Karena raja Yehuda meminta untuk menanyakan nasihat dari nabi Yahweh yang lain, Ahab terpaksa mendatangkan Mikha. Kemungkinan ia juga ingin agar raja Yehuda melihat bagaimana tidak menyenangkannya orang ini. Tetapi sebenarnya orang seperti apakah Mikha itu? Mari lanjutkan untuk membaca ayat 13-14:

1 Raja-Raja 22:13-14 Suruhan yang pergi memanggil Mikha itu, berkata kepadanya:”Ketahuilah, nabi- nabi itu sudah sepakat meramalkan yang baik bagi raja, hendaklah engkau juga berbicara seperti salah seorang dari pada mereka dan meramalkan yang baik.” Tetapi Mikha menjawab:”Demi TUHAN yang hidup, sesungguhnya, apa yang akan difirmankan TUHAN kepadaku, itulah yang akan kukatakan.”

Pembawa pesan yang dikirim untuk mendatangkan Mikha mengingatkannya untuk berhati-hati dengan ucapannnya, karena ada 400 nabi yang telah bernubuat kalau Ahab akan memenangkan pertempuran.
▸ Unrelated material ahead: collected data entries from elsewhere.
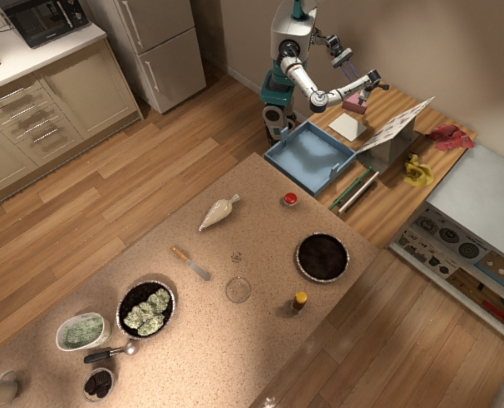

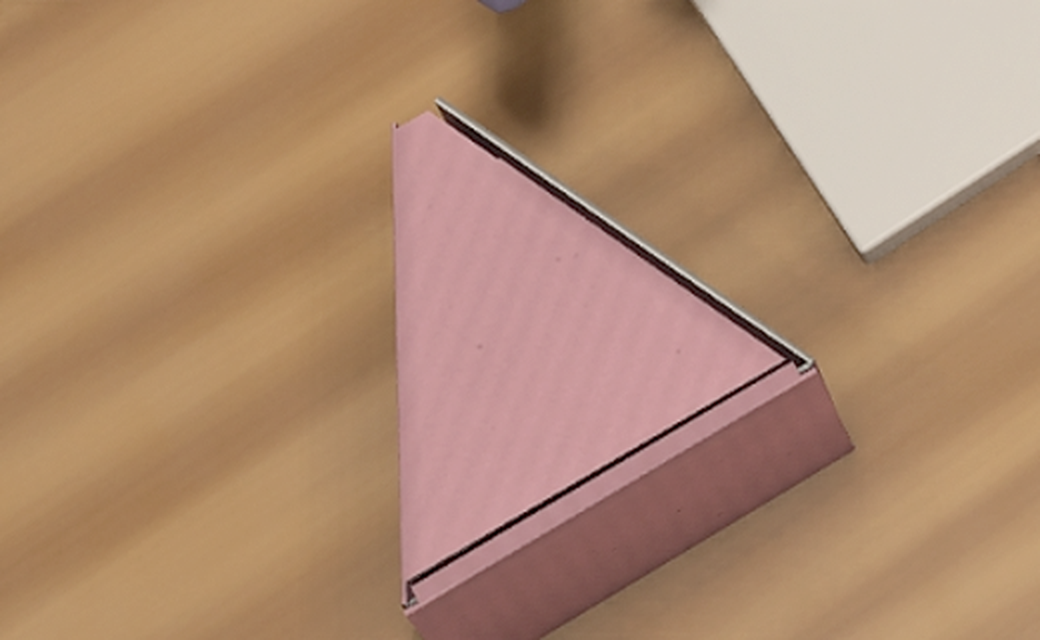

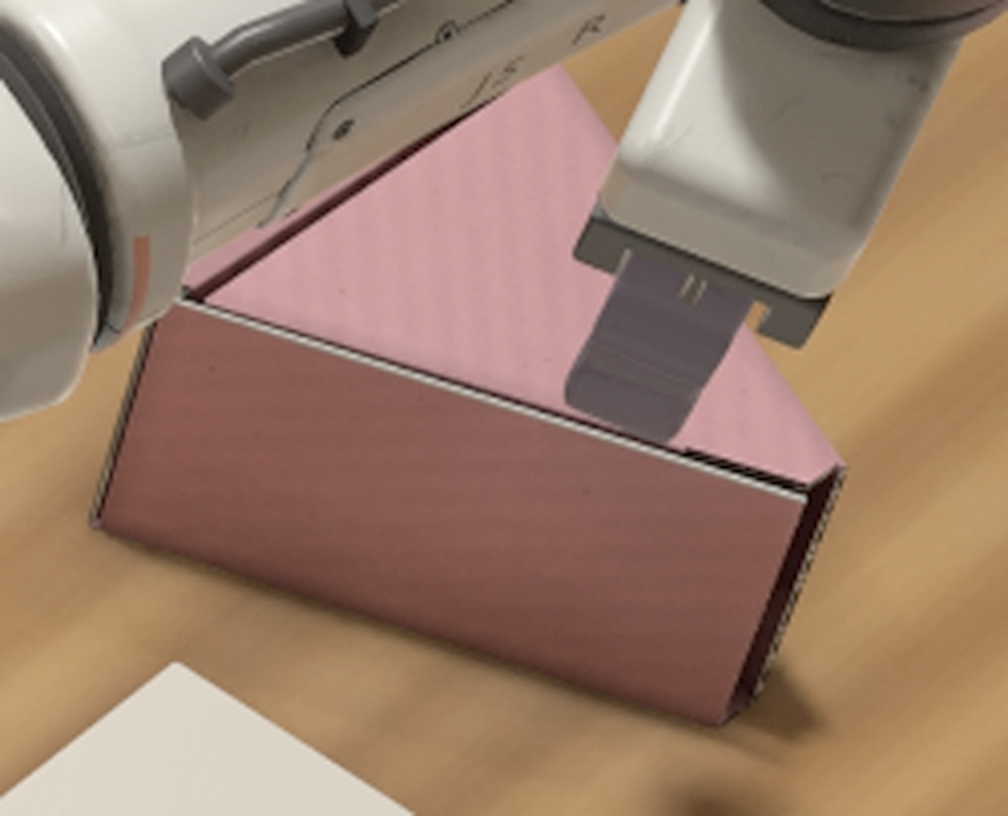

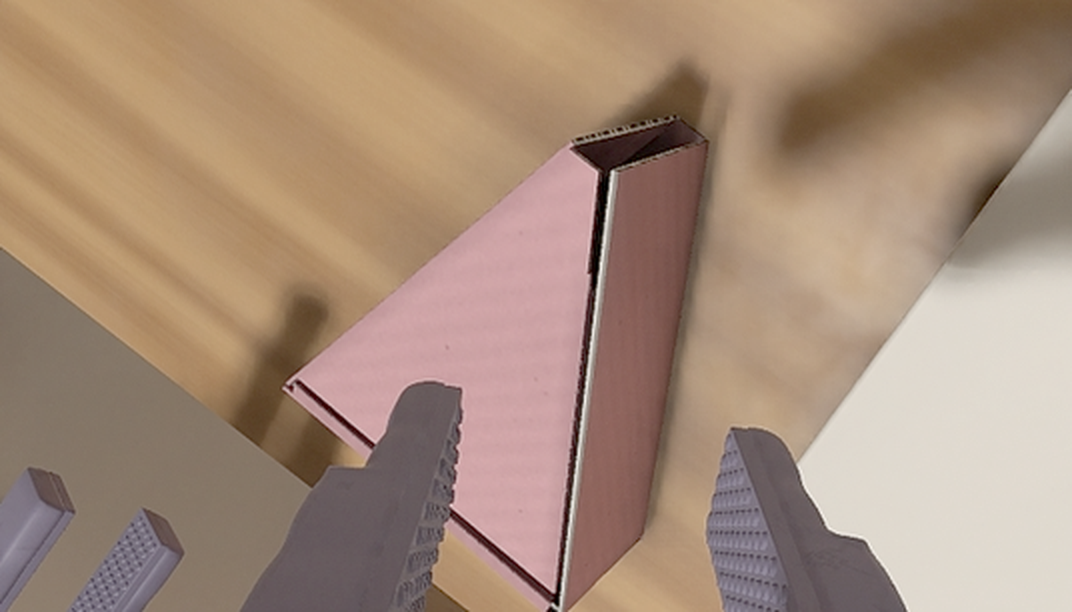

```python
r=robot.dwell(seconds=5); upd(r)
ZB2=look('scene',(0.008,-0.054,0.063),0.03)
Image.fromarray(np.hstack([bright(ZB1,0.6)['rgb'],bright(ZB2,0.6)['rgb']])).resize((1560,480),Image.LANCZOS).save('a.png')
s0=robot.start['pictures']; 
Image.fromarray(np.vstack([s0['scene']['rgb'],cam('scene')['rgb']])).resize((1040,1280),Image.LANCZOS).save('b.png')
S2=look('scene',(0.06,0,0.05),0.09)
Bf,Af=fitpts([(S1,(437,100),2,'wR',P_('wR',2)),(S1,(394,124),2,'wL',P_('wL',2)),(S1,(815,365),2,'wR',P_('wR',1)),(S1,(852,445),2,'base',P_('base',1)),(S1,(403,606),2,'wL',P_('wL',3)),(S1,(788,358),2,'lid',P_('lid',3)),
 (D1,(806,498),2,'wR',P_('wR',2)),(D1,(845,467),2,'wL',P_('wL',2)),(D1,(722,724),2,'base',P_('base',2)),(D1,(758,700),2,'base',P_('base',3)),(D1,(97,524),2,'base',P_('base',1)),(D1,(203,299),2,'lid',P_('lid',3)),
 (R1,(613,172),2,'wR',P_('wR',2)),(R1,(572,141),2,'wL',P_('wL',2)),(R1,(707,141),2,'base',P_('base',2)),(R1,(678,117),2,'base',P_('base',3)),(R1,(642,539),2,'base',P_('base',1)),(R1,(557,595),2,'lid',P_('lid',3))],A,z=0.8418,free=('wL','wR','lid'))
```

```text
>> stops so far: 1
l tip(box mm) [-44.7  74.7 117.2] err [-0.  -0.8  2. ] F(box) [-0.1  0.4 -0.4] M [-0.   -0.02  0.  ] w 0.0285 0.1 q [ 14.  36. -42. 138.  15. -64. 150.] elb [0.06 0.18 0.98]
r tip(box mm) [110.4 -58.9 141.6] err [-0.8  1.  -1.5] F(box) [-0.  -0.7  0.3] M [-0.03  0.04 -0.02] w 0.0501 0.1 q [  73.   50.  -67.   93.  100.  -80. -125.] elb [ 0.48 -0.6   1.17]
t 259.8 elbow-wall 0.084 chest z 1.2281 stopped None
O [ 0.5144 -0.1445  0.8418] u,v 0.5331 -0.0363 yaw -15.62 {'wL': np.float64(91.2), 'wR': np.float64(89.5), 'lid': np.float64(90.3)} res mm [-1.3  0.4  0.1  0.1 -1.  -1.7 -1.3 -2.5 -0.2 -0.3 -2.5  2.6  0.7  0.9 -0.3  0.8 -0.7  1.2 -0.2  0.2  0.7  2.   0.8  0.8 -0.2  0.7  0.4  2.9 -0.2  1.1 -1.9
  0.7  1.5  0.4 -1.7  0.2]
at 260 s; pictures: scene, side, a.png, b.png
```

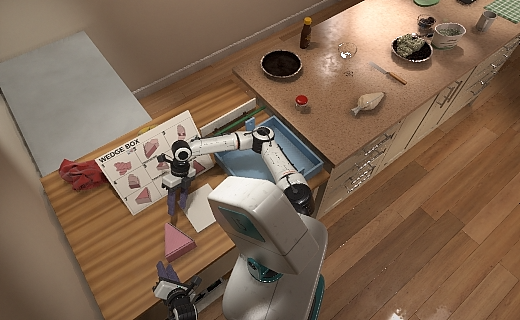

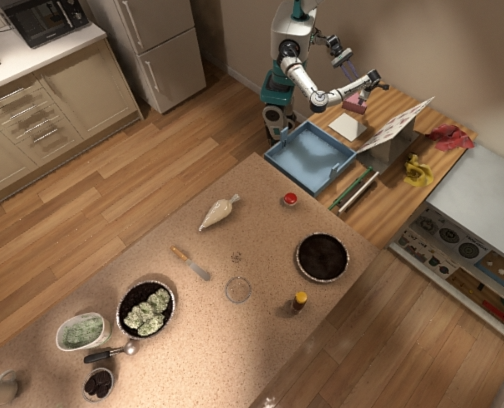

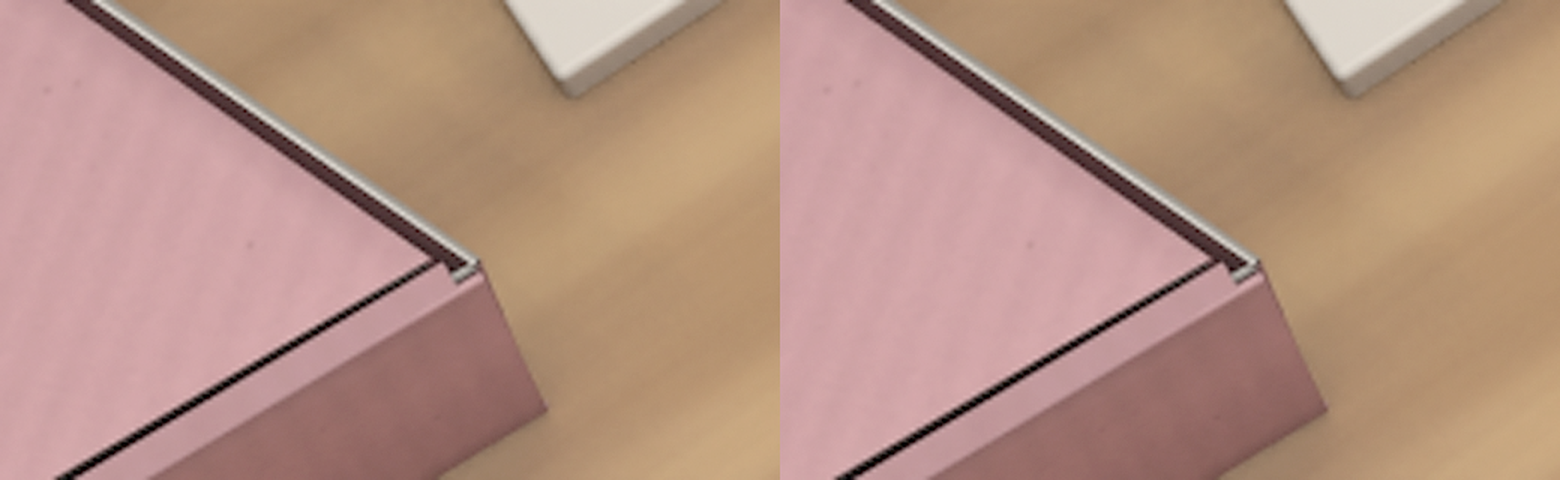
Karena itu Mikha seharusnya jangan mengatakan hal yang tidak menyenangkan jika ia tidak ingin menyinggung raja Israel dan mencari masalah. Perkataan ini, tentunya datang dari Ahab karena ia tidak ingin Mikha membuat rencana perangnya menjadi berantakan. Jika aksi perang ini tidak mendapat dukungan dari raja Yehuda, Israel tidak dapat mendapatkan wilayah-wilayah yang hilang dari tangan bangsa Aram.

Mikha bersumpah dalam nama Yahweh kalau ia tidak akan mengatakan apapun yang tidak benar hanya untuk menyanjung raja Israel. Apapun yang Allah ingin ia untuk katakan, ia akan mengatakannya. Dari sini, kita dapat melihat kepribadian dari Mikha. Darinya, kita dapat melihat karakteristik-karakteristik dari seorang nabi sejati:

  1. Nabi sejati tidak takut akan kekuasaan.
  2. Nabi sejati tidak mengikuti aliran mayoritas.
  3. Nabi sejati menyampaikan firman Allah dengan setia meski nyawanya diancam, ia tidak akan mengatakan apapun untuk tujuan menyanjung orang.

Allah tidak menggerakkan Mikha untuk menemui Ahab. Karena rajalah yang menyuruhnya datang, maka Mikha harus mengikuti pembawa pesan raja untuk menemui Ahab. Menghadapi 400 nabi yang hanya nabi pada nama, bagaimana Mikha menghadapinya? Kontes diantara nabi-nabi sejati dan palsu membuat kita berpikir akan insiden di Gunung Karmel. Perbedaannya adalah Elia menghadapi nabi Baal di Gunung Karmel sementara Mikha akan menghadapi sekelompok orang yang mengklaim diri mereka “nabi Yahweh”. Ini benar- benar merupakan sebuah kontes antara nabi-nabi sejati dan palsu. Apa hasilnya? Mari kita lanjutkan hal ini di lain waktu.